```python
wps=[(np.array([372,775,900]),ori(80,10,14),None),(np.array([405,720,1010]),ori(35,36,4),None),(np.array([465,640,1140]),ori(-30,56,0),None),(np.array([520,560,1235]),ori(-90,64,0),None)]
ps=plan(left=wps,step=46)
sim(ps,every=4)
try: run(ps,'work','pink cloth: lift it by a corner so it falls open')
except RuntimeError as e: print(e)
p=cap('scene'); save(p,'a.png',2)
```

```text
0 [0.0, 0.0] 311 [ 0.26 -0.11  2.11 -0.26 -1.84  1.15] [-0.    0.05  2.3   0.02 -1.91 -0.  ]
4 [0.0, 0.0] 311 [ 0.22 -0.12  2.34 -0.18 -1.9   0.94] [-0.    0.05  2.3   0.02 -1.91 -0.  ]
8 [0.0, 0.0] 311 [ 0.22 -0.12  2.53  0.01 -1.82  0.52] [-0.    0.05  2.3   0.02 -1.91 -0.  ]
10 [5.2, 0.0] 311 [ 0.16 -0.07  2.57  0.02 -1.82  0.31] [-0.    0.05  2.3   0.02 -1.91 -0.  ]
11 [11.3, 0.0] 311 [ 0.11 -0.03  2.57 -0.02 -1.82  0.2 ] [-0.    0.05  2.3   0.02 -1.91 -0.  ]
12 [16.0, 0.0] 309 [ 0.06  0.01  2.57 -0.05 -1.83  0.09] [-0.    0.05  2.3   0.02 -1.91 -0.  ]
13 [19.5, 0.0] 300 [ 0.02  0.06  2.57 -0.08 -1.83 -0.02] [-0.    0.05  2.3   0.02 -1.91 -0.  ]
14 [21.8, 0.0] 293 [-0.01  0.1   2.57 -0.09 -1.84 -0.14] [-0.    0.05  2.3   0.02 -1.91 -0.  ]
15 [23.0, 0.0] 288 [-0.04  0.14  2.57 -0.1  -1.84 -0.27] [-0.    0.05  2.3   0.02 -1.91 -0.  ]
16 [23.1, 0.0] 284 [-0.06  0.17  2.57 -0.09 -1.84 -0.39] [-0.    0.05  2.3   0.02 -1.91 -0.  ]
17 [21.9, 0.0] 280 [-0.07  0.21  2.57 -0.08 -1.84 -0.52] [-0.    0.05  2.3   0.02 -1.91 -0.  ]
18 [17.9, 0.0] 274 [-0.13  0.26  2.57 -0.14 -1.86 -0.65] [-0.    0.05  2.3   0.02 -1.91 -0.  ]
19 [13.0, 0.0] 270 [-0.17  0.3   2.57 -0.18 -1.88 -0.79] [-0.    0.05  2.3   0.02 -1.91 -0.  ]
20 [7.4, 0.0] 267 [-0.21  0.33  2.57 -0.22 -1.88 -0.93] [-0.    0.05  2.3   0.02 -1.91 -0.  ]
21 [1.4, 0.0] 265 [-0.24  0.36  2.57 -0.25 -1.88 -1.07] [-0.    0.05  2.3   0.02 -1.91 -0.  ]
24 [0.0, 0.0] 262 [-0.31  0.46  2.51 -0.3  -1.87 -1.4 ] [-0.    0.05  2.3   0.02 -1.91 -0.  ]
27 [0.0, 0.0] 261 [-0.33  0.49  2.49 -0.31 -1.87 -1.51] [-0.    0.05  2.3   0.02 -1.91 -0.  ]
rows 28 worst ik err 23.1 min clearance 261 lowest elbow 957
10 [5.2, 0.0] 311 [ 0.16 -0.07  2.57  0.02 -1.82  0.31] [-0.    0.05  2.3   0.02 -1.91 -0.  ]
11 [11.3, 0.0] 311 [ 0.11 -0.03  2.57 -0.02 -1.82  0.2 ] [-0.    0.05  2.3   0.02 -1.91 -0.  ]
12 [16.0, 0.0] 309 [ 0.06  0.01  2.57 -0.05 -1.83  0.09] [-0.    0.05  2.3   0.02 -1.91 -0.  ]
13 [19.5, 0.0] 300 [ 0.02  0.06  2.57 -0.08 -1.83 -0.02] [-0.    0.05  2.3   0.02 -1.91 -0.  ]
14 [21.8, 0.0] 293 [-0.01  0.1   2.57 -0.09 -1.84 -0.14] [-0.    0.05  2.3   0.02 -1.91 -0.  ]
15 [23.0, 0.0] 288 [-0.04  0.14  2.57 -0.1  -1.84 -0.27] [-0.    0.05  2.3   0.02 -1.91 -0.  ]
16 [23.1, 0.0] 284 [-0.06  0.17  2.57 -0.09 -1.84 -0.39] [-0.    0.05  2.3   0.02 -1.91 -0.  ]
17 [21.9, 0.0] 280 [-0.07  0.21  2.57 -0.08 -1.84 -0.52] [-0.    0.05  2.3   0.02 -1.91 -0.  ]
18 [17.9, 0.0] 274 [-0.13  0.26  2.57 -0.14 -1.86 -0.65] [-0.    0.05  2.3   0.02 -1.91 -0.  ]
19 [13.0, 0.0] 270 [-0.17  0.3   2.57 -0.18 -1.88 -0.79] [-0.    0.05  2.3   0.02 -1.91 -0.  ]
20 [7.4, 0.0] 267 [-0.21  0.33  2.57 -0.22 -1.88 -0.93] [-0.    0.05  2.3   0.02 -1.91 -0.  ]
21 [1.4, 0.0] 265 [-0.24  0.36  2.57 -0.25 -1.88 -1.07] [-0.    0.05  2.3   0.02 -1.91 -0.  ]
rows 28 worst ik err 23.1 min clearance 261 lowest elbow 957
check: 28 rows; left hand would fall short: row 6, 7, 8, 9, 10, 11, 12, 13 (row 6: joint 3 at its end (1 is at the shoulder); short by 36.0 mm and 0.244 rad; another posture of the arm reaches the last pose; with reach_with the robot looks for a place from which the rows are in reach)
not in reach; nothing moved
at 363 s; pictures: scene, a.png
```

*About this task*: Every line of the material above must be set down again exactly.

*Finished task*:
```python
wps=[(np.array([372,775,900]),ori(80,10,14),None),(np.array([405,720,1010]),ori(35,36,4),None),(np.array([465,640,1140]),ori(-30,56,0),None),(np.array([520,560,1235]),ori(-90,64,0),None)]
ps=plan(left=wps,step=46)
sim(ps,every=4)
try: run(ps,'work','pink cloth: lift it by a corner so it falls open')
except RuntimeError as e: print(e)
p=cap('scene'); save(p,'a.png',2)
```

```text
0 [0.0, 0.0] 311 [ 0.26 -0.11  2.11 -0.26 -1.84  1.15] [-0.    0.05  2.3   0.02 -1.91 -0.  ]
4 [0.0, 0.0] 311 [ 0.22 -0.12  2.34 -0.18 -1.9   0.94] [-0.    0.05  2.3   0.02 -1.91 -0.  ]
8 [0.0, 0.0] 311 [ 0.22 -0.12  2.53  0.01 -1.82  0.52] [-0.    0.05  2.3   0.02 -1.91 -0.  ]
10 [5.2, 0.0] 311 [ 0.16 -0.07  2.57  0.02 -1.82  0.31] [-0.    0.05  2.3   0.02 -1.91 -0.  ]
11 [11.3, 0.0] 311 [ 0.11 -0.03  2.57 -0.02 -1.82  0.2 ] [-0.    0.05  2.3   0.02 -1.91 -0.  ]
12 [16.0, 0.0] 309 [ 0.06  0.01  2.57 -0.05 -1.83  0.09] [-0.    0.05  2.3   0.02 -1.91 -0.  ]
13 [19.5, 0.0] 300 [ 0.02  0.06  2.57 -0.08 -1.83 -0.02] [-0.    0.05  2.3   0.02 -1.91 -0.  ]
14 [21.8, 0.0] 293 [-0.01  0.1   2.57 -0.09 -1.84 -0.14] [-0.    0.05  2.3   0.02 -1.91 -0.  ]
15 [23.0, 0.0] 288 [-0.04  0.14  2.57 -0.1  -1.84 -0.27] [-0.    0.05  2.3   0.02 -1.91 -0.  ]
16 [23.1, 0.0] 284 [-0.06  0.17  2.57 -0.09 -1.84 -0.39] [-0.    0.05  2.3   0.02 -1.91 -0.  ]
17 [21.9, 0.0] 280 [-0.07  0.21  2.57 -0.08 -1.84 -0.52] [-0.    0.05  2.3   0.02 -1.91 -0.  ]
18 [17.9, 0.0] 274 [-0.13  0.26  2.57 -0.14 -1.86 -0.65] [-0.    0.05  2.3   0.02 -1.91 -0.  ]
19 [13.0, 0.0] 270 [-0.17  0.3   2.57 -0.18 -1.88 -0.79] [-0.    0.05  2.3   0.02 -1.91 -0.  ]
20 [7.4, 0.0] 267 [-0.21  0.33  2.57 -0.22 -1.88 -0.93] [-0.    0.05  2.3   0.02 -1.91 -0.  ]
21 [1.4, 0.0] 265 [-0.24  0.36  2.57 -0.25 -1.88 -1.07] [-0.    0.05  2.3   0.02 -1.91 -0.  ]
24 [0.0, 0.0] 262 [-0.31  0.46  2.51 -0.3  -1.87 -1.4 ] [-0.    0.05  2.3   0.02 -1.91 -0.  ]
27 [0.0, 0.0] 261 [-0.33  0.49  2.49 -0.31 -1.87 -1.51] [-0.    0.05  2.3   0.02 -1.91 -0.  ]
rows 28 worst ik err 23.1 min clearance 261 lowest elbow 957
10 [5.2, 0.0] 311 [ 0.16 -0.07  2.57  0.02 -1.82  0.31] [-0.    0.05  2.3   0.02 -1.91 -0.  ]
11 [11.3, 0.0] 311 [ 0.11 -0.03  2.57 -0.02 -1.82  0.2 ] [-0.    0.05  2.3   0.02 -1.91 -0.  ]
12 [16.0, 0.0] 309 [ 0.06  0.01  2.57 -0.05 -1.83  0.09] [-0.    0.05  2.3   0.02 -1.91 -0.  ]
13 [19.5, 0.0] 300 [ 0.02  0.06  2.57 -0.08 -1.83 -0.02] [-0.    0.05  2.3   0.02 -1.91 -0.  ]
14 [21.8, 0.0] 293 [-0.01  0.1   2.57 -0.09 -1.84 -0.14] [-0.    0.05  2.3   0.02 -1.91 -0.  ]
15 [23.0, 0.0] 288 [-0.04  0.14  2.57 -0.1  -1.84 -0.27] [-0.    0.05  2.3   0.02 -1.91 -0.  ]
16 [23.1, 0.0] 284 [-0.06  0.17  2.57 -0.09 -1.84 -0.39] [-0.    0.05  2.3   0.02 -1.91 -0.  ]
17 [21.9, 0.0] 280 [-0.07  0.21  2.57 -0.08 -1.84 -0.52] [-0.    0.05  2.3   0.02 -1.91 -0.  ]
18 [17.9, 0.0] 274 [-0.13  0.26  2.57 -0.14 -1.86 -0.65] [-0.    0.05  2.3   0.02 -1.91 -0.  ]
19 [13.0, 0.0] 270 [-0.17  0.3   2.57 -0.18 -1.88 -0.79] [-0.    0.05  2.3   0.02 -1.91 -0.  ]
20 [7.4, 0.0] 267 [-0.21  0.33  2.57 -0.22 -1.88 -0.93] [-0.    0.05  2.3   0.02 -1.91 -0.  ]
21 [1.4, 0.0] 265 [-0.24  0.36  2.57 -0.25 -1.88 -1.07] [-0.    0.05  2.3   0.02 -1.91 -0.  ]
rows 28 worst ik err 23.1 min clearance 261 lowest elbow 957
check: 28 rows; left hand would fall short: row 6, 7, 8, 9, 10, 11, 12, 13 (row 6: joint 3 at its end (1 is at the shoulder); short by 36.0 mm and 0.244 rad; another posture of the arm reaches the last pose; with reach_with the robot looks for a place from which the rows are in reach)
not in reach; nothing moved
at 363 s; pictures: scene, a.png
```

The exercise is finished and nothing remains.